[sidebar] The Boston Phoenix
May 25 - June 1, 2000

[Editorial]

Final frontier

Dr. Laura's success shows that homophobia is the last acceptable prejudice

Will WCVB-TV air Dr. Laura Schlessinger's new talk show this fall? We hope not. Although debate around Schlessinger's show has veered uncomfortably close to calls for censorship, it's clear that Schlessinger has a right to say what she says on her radio program. It's also clear that Channel 5 has a right to air her television show (though we're not sure why station managers would want to). And if Channel 5 resists the efforts of activists trying to persuade the station to dump the show from its fall line-up (see "This Just In"), we still have the option of not tuning in. The question we should be asking is how Schlessinger managed to get a nationally syndicated television talk show in the first place. Is Howie Carr next?

It's hard to imagine that a radio-talk-show host who articulated viciously racist or anti-Semitic views would be offered a great television deal. And yet Schlessinger, who spews vitriolic homophobia under cover of religious principles, is a national phenomenon. Take this example from her radio show last December 21 on the Vermont gay-marriage case: "Man-on-man and woman-on-woman sexual activity is a deviant sexual orientation, and it does not promote any of the values set forth biblically." During her February 10 show this year, she warned: "Once the homosexual barrier [to marriage] is down, the incest barrier goes down." And last November she said, "When you have . . . gays and lesbians adopt newborns, as though a father and a mother were irrelevant to the human species, it's all gotten out of hand."

What would the reaction be if Schlessinger compared interracial marriages to incestuous pairings? Or if she railed against the legality of allowing Jewish couples to adopt children? She'd be dismissed as a kook. Or roundly condemned. But Schlessinger has ridden cultural discomfort with changing sexual mores to the top of the Arbitron ratings and parlayed this success into a sweet television-syndication deal.

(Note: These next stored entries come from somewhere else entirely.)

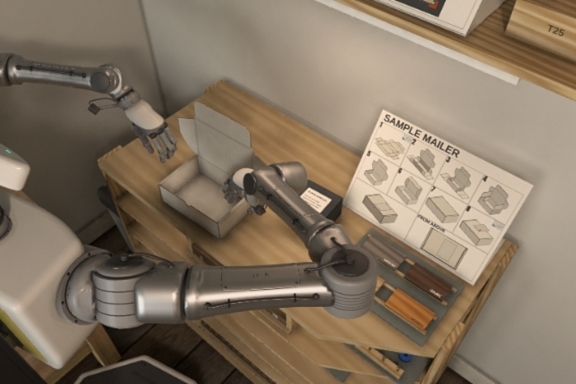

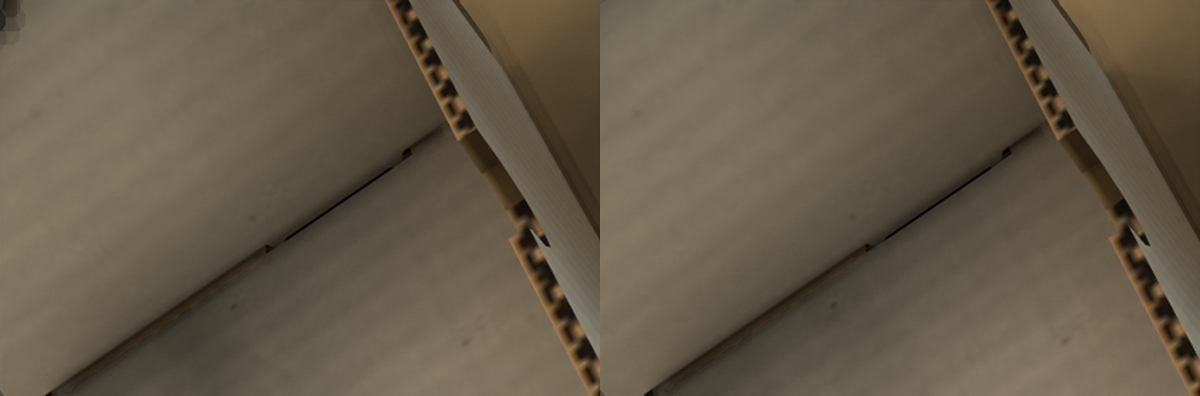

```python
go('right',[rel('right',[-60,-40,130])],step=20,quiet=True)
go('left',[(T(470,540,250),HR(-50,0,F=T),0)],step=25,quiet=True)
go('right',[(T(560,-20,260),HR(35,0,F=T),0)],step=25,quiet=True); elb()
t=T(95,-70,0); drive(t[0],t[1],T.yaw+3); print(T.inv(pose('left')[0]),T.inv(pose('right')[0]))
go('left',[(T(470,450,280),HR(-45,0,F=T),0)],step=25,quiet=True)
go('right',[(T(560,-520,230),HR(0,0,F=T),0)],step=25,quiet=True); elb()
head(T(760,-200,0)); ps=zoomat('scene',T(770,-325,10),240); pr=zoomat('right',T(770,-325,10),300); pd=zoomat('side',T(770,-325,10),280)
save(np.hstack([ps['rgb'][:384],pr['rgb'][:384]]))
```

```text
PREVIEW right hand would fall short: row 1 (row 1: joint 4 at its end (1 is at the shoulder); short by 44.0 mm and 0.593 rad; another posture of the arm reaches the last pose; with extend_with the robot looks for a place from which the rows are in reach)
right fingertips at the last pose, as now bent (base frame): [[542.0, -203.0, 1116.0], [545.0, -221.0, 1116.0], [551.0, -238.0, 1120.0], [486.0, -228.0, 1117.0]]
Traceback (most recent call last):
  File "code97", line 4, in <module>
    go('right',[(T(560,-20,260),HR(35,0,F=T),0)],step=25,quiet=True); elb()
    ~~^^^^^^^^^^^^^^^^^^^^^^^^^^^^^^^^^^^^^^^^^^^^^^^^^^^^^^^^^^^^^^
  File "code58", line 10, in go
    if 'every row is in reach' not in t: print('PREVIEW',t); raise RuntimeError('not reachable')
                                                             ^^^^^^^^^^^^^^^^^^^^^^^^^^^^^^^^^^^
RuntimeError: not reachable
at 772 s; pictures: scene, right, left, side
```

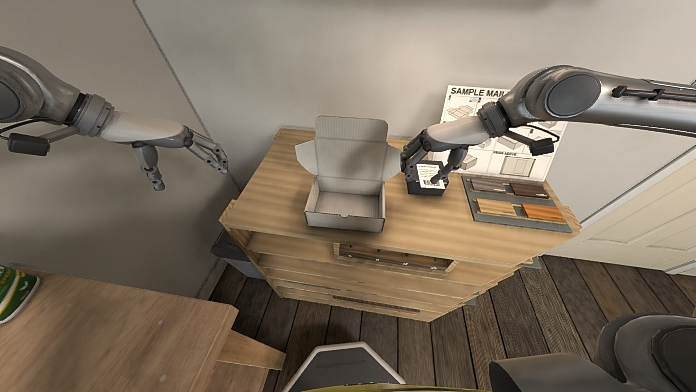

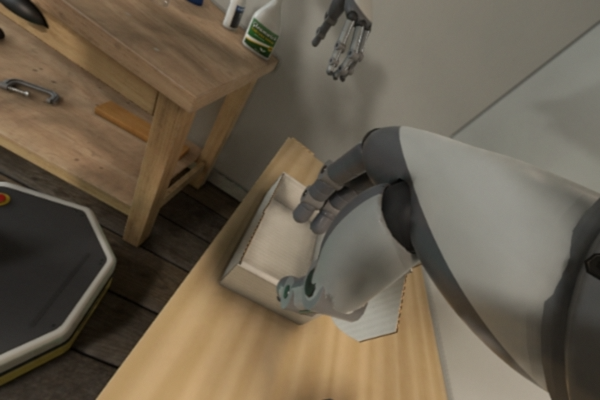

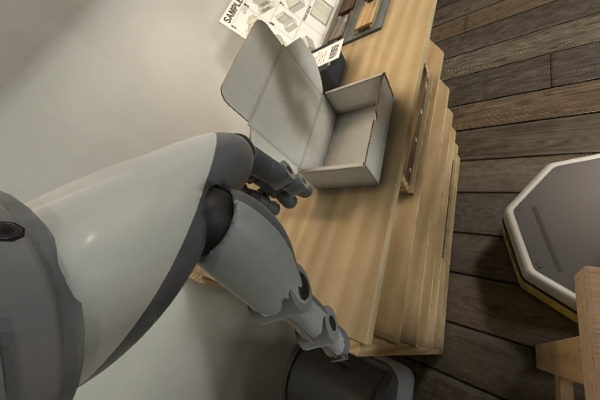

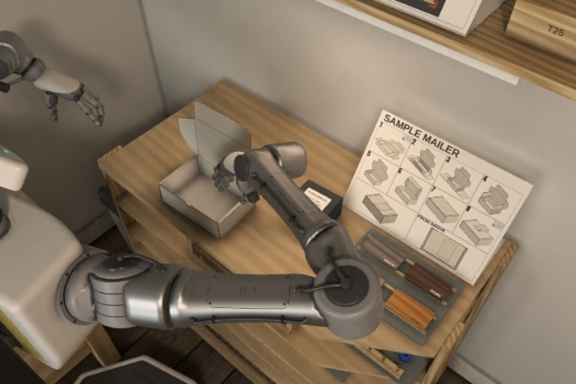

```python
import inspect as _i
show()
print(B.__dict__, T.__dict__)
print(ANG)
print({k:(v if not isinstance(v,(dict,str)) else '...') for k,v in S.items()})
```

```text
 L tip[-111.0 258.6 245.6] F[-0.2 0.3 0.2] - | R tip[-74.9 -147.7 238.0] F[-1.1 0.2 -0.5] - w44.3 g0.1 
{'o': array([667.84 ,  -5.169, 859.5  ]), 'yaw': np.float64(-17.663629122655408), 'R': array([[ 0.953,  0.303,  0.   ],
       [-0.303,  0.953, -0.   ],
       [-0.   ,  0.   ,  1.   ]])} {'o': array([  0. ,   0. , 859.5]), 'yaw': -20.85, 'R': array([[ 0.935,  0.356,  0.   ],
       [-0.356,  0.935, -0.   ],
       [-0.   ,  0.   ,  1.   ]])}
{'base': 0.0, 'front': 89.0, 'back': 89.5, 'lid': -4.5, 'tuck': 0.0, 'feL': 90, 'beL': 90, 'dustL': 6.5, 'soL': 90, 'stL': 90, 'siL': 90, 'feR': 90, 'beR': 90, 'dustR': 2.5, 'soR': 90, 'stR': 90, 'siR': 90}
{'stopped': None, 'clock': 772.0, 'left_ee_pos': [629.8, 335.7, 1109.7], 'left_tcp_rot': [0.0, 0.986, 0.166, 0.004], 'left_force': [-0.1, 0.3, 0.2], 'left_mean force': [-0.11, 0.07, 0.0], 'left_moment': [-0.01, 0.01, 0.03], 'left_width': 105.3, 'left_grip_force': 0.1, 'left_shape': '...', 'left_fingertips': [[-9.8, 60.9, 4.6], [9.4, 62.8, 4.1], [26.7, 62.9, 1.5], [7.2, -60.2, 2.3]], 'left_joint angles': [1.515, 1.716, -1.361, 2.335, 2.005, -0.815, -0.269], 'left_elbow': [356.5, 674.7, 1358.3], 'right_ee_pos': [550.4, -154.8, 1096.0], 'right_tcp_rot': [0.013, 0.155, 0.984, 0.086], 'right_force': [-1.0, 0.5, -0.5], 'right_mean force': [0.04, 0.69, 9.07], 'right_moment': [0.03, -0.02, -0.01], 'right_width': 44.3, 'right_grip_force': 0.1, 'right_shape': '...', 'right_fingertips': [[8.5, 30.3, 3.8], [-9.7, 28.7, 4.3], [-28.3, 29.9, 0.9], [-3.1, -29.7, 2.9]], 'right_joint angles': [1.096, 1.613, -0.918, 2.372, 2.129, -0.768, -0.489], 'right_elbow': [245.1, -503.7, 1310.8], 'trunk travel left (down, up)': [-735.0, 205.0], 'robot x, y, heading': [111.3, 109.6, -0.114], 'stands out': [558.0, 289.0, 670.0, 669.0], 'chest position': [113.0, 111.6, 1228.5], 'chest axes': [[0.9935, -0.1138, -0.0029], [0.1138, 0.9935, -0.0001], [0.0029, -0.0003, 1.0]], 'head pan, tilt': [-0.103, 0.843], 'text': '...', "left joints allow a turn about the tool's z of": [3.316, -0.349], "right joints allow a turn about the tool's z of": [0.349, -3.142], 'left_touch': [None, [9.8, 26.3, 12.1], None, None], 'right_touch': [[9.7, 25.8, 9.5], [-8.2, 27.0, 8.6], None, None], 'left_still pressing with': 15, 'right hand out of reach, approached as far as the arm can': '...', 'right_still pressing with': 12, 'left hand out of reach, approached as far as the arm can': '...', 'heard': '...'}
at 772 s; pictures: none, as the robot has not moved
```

If Schlessinger's stardom has taught us anything, it's that anti-gay prejudice is truly the last frontier in this country's fight against discrimination. Our culture has made progress in dealing with racism. In mainstream debates about race, you simply don't hear anyone advocating for a ban on interracial marriages or calling for segregated schools. Are some people racist? Of course. But legally, the playing field has been leveled. As a culture, we now agree on the need for equal rights. The same goes for the fight against sexism and the fight against anti-Semitism. But that can't be said for the struggle against homophobia. We're still debating whether gay men and lesbians deserve basic human rights: the right to marry, keep a job, and raise children.

Incredibly enough, it's still illegal for two people of the same gender to have sex in Arkansas, Kansas, Oklahoma, and Texas. Twelve more states specifically prohibit sex between men. Two lesbians or gay men who have lived together for 20 years have fewer rights and protections as a couple than two heterosexuals who've been married for 20 minutes. In 30 states, it's impossible for both members of a lesbian or gay couple to adopt the same child, so that one parent is prevented from forming a legal relationship with the child. In 39 states it's legal to fire gay men and lesbians from their jobs on the basis of their sexual orientation.

In the public debate on these issues, insensitive things are said and ignorant decisions are made that have a profoundly negative impact on gay lives. On the presidential campaign trail earlier this year, for example, then-GOP candidate Gary Bauer compared the Vermont Supreme Court's decision to give gay and lesbian couples marriage rights to an act of domestic terrorism. During a Father's Day interview two years ago, Senate Majority Leader Trent Lott compared homosexuals to alcoholics. And when WCVB-TV was planning its fall line-up, someone in programming thought it would be a good idea to devote airtime to a talk-show host with a penchant for describing gay men and lesbians as "biological errors."

Although it's tempting to champion the actions of the Canadian Broadcast Standards Council, which ruled that Schlessinger's statements about gay men and lesbians were likely to incite anti-gay violence and thus shouldn't be aired, the answer does not lie in censorship. It lies in education and legislation. Homophobia is this country's last socially sanctioned prejudice. It's time that changed.